Monday, December 8, 2025

Workers should reflect!

This year’s Workers Day comes just over two weeks to the full year when the entire public service went on a three-month strike, demanding salary increases.

After a protracted three-month standoff with Government, public servants were finally forced to swallow the hard truth that Government was not about to budge and honour their demands.

It was a humiliating climb down for some, but also a moment of triumphalism for others.

The intention of this commentary is to call on the affected to put history behind and look ahead with the fresh eyes of objectivity and balance. More importantly, we want to call on the leaders of the trade unions to remain true to the conditions of their members.

We want to emphasise that we do not subscribe to a narrow prescriptive demand by the Botswana government often trumpeted by President Ian Khama that trade unions have no place in politics.

In a country where they form such a big portion of the electorate, it would be reckless on the workers’ part not to try and use their numerical strengths to influence public policy as well as the direction the country is taking.

What is important, ultimately, is that while engaging in politics, workers or trade unions should not in any way forget that they are not governments. Our argument is that it is easy and very much compatible for trade unions to be actively engaged in politics while also staying true to the conditions of their members.

After all politics, or at least that part of politics that determines public policy, is too important to be left to politicians alone. Telling workers to stay clear of politics, as our Government likes to do, is tantamount to treating the workers as voting fodder for which politicians have no real use beyond elections day. That is not right. We think one of the underlying reasons for allowing trade unions is to give workers an opportunity to use the numbers behind their organization to lobby for their interests.

They could use their numbers tactically and or strategically; it is not for any political party to tell them what is good for them, not even if it is a party in power.

Having said that we want to take this opportunity to call on the workers to use their Day this year to reflect and introspect.

World events are moving very fast and it is only those organizations that have a robust and steady leadership that will survive the many challenges presented by these events. We note that the public service in Botswana has gone for well over three years without salary adjustments.

In the face of the rising inflation that has been so much a feature of Botswana’s economy over the last few years, it is almost certain that for many workers their take home is in real terms significantly much lower than was the case four years ago.

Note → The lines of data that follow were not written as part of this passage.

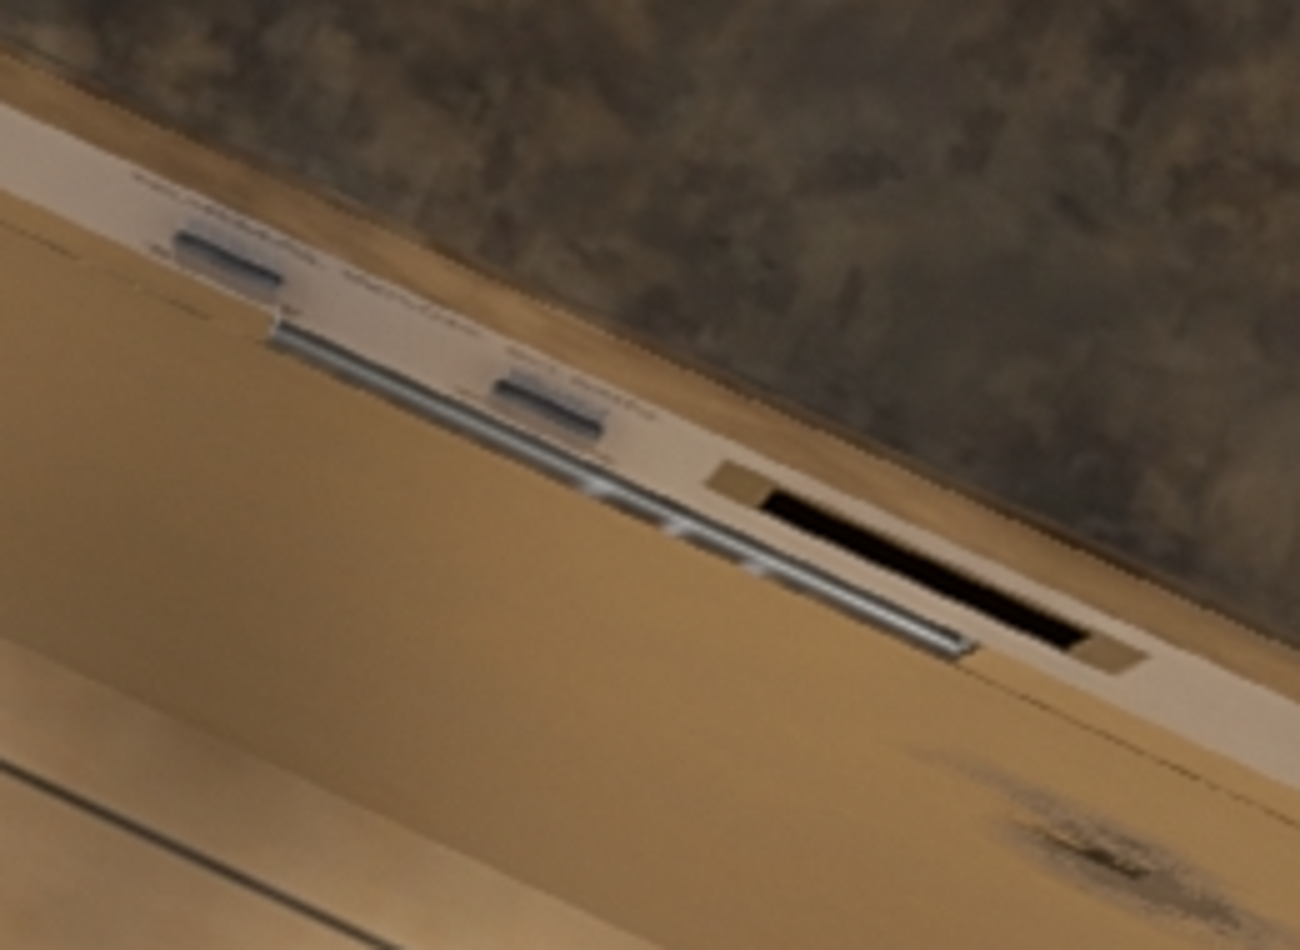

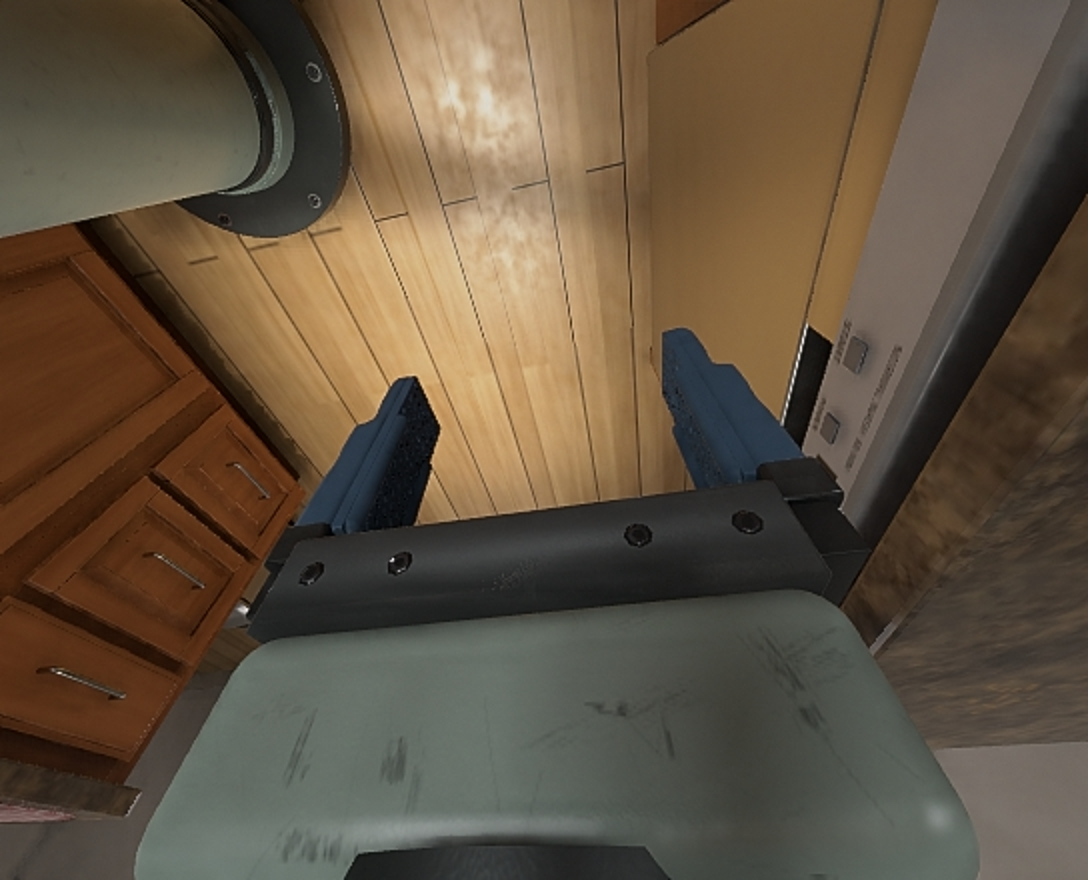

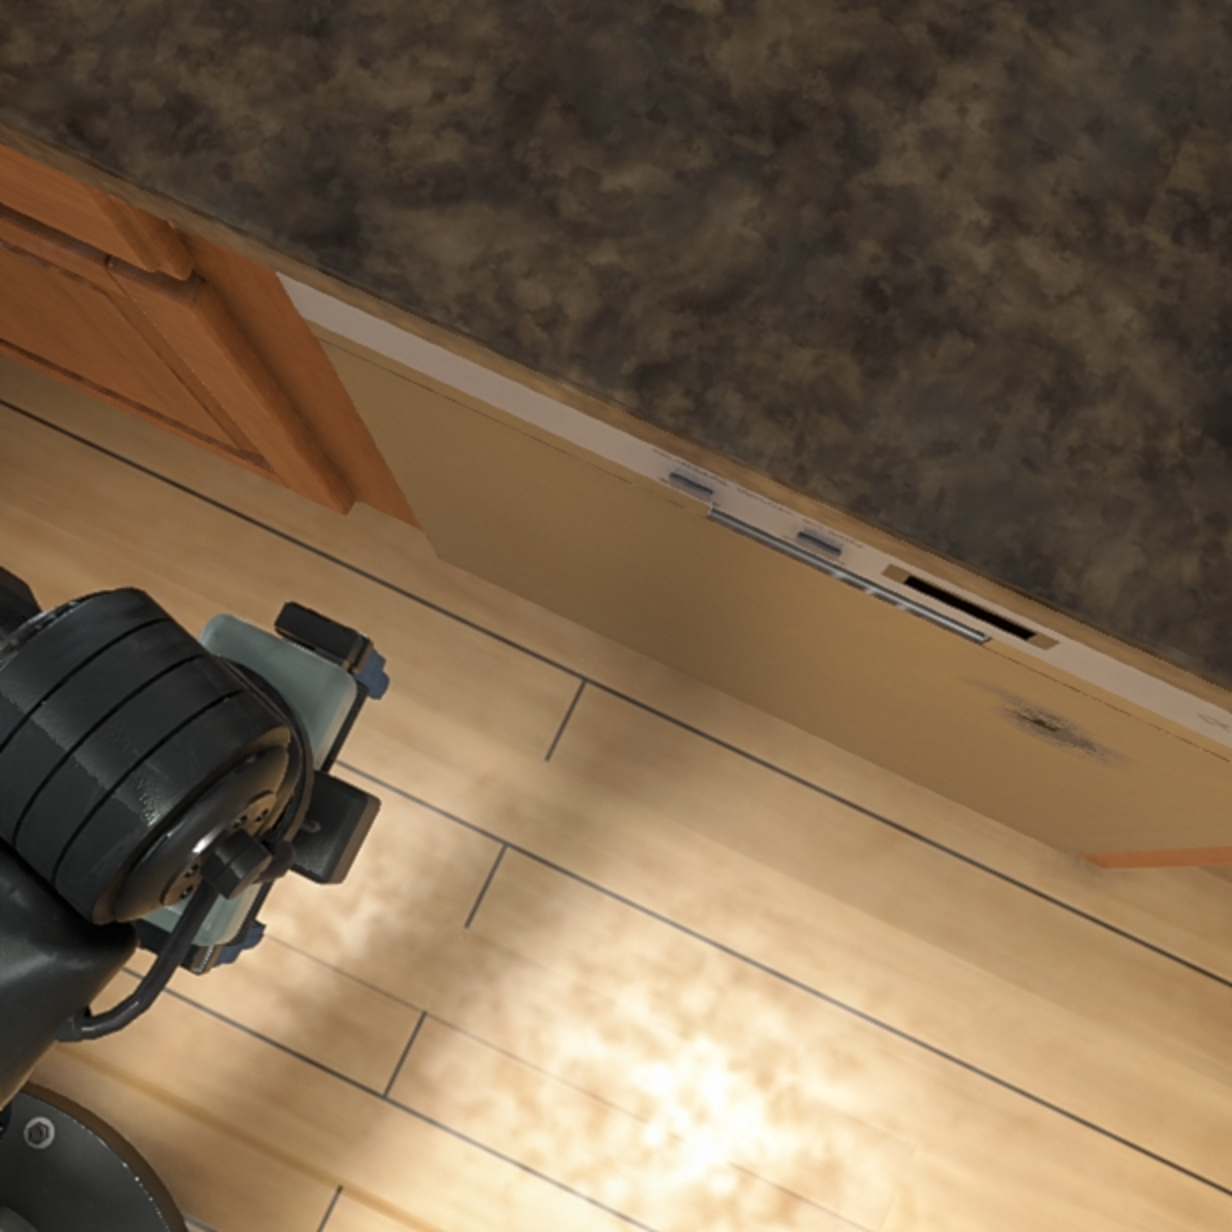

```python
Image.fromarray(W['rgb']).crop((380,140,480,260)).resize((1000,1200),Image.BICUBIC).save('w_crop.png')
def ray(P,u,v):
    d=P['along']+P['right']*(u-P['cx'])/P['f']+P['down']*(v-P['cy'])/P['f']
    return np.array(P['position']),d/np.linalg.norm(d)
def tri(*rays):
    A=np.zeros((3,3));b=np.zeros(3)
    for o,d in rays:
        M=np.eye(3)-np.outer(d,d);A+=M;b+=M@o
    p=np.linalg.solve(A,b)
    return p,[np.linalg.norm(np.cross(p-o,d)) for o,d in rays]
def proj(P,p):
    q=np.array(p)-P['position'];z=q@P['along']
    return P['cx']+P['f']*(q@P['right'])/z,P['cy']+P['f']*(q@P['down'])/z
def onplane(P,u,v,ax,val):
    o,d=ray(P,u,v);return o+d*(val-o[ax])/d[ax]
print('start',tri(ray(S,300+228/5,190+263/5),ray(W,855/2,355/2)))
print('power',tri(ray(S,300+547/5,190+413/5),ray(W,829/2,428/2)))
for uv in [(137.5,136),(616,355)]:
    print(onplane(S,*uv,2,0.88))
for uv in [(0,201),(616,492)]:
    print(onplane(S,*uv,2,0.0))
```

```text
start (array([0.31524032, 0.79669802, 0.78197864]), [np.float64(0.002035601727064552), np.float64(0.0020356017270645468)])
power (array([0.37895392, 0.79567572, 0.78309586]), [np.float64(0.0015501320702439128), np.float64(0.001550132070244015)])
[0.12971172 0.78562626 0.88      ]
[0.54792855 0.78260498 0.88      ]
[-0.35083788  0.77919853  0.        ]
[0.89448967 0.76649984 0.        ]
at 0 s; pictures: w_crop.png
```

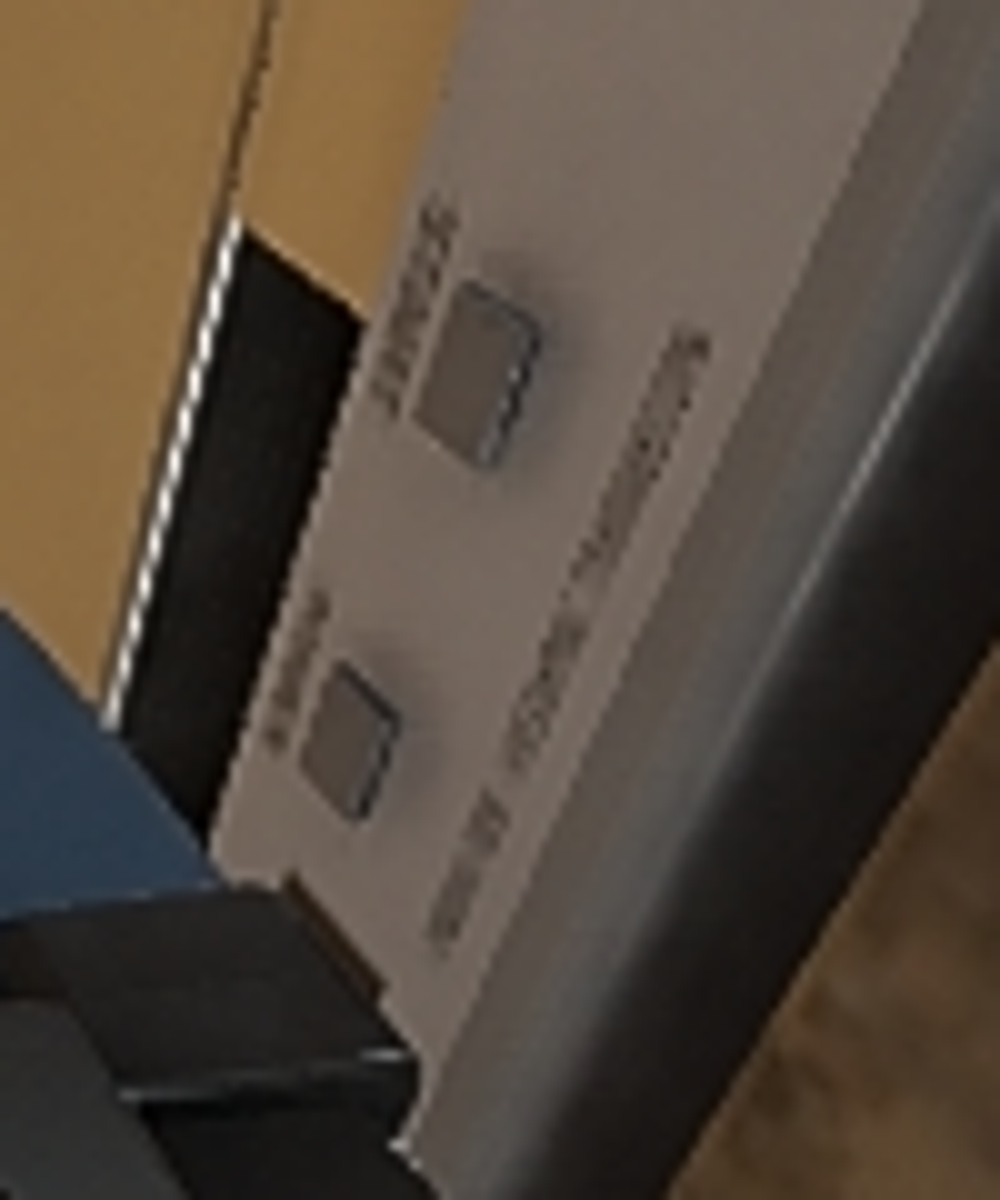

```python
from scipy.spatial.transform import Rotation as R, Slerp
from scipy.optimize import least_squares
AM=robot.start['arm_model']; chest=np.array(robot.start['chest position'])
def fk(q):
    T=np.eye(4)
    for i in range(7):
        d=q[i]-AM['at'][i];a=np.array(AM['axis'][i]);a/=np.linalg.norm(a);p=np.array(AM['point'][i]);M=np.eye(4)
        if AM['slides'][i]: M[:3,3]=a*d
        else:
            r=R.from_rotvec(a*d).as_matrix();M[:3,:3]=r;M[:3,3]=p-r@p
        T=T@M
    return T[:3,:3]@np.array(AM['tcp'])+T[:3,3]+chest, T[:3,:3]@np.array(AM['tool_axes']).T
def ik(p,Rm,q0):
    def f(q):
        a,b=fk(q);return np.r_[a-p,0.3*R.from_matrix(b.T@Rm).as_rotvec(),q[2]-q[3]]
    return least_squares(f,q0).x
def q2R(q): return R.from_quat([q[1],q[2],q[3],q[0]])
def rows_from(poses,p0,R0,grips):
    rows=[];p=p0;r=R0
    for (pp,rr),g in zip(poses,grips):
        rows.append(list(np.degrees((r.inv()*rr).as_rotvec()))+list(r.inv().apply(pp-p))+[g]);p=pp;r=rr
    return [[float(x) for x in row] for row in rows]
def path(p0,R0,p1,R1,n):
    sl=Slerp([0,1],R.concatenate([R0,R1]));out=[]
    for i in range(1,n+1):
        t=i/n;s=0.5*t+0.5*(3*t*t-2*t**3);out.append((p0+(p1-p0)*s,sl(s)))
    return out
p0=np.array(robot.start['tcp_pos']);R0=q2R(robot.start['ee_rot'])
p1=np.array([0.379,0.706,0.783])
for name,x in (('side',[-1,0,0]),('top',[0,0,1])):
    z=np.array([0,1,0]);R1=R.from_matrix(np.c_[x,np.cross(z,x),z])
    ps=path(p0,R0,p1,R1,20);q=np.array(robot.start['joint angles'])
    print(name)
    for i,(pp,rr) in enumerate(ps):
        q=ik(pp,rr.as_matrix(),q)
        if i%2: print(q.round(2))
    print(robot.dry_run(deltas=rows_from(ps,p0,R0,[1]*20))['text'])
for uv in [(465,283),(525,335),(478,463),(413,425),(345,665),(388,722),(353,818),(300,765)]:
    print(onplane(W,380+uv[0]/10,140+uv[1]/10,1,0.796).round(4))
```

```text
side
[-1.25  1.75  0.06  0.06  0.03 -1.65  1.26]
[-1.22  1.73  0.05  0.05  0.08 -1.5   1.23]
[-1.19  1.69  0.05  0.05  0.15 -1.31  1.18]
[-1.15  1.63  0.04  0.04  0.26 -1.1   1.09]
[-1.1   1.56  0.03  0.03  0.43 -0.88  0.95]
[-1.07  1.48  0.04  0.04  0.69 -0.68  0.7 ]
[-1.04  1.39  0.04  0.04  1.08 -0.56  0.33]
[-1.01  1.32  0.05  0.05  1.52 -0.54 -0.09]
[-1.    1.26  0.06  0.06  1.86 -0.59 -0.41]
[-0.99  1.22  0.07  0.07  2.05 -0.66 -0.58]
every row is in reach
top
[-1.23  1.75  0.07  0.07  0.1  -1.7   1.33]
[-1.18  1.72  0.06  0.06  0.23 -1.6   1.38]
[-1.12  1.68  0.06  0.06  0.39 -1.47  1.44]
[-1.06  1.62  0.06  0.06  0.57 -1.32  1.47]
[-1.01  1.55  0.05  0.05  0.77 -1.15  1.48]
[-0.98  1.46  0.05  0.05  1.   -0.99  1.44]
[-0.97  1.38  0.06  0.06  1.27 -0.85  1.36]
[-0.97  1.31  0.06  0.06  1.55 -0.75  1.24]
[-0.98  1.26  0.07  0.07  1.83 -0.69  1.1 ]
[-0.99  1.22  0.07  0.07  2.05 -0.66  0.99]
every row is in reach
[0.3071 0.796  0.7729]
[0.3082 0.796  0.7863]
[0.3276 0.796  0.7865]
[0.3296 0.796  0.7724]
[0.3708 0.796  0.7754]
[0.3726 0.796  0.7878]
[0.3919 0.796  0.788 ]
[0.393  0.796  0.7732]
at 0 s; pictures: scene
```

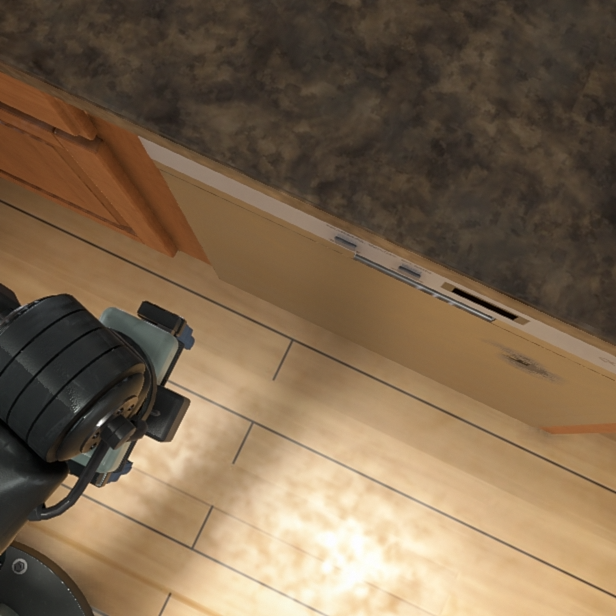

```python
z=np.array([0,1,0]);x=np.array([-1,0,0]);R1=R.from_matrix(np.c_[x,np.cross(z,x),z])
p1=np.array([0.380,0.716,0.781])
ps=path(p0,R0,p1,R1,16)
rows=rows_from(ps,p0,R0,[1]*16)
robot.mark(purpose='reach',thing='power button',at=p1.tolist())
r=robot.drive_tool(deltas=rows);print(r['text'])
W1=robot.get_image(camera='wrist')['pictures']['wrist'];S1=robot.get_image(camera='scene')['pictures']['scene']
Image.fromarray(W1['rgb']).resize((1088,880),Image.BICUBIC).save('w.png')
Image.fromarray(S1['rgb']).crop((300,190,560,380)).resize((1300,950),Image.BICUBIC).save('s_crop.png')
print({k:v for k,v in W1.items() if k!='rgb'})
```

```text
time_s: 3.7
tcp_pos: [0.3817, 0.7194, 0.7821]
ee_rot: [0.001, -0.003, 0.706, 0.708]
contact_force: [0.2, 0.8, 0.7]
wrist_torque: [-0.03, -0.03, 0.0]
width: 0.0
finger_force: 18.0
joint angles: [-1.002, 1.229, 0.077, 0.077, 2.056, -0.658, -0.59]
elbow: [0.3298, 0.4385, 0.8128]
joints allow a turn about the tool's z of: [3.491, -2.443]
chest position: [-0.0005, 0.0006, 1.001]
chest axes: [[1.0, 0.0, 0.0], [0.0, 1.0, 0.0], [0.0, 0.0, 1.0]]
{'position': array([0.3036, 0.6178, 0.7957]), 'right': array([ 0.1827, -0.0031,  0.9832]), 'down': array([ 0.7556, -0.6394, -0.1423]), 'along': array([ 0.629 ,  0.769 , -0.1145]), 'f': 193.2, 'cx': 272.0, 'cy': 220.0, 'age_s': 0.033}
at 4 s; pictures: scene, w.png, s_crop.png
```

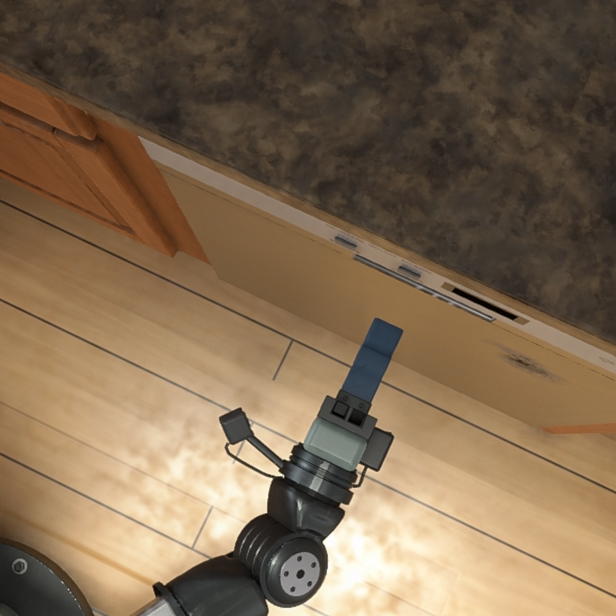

We call on the workers, especially their leadership to engage Government with the objective of innovatively coming up with ways that could fast track the economic recovery of the country so that the historical anomaly that exists today can be corrected as quickly as is humanly possible.

While we do not subscribe to a notion that trade unions should stay out of politics, we should not in any way be construed to be saying trade unions should take the place of opposition parties.

Rather, we are saying their bona fide role as political players is there for all to see.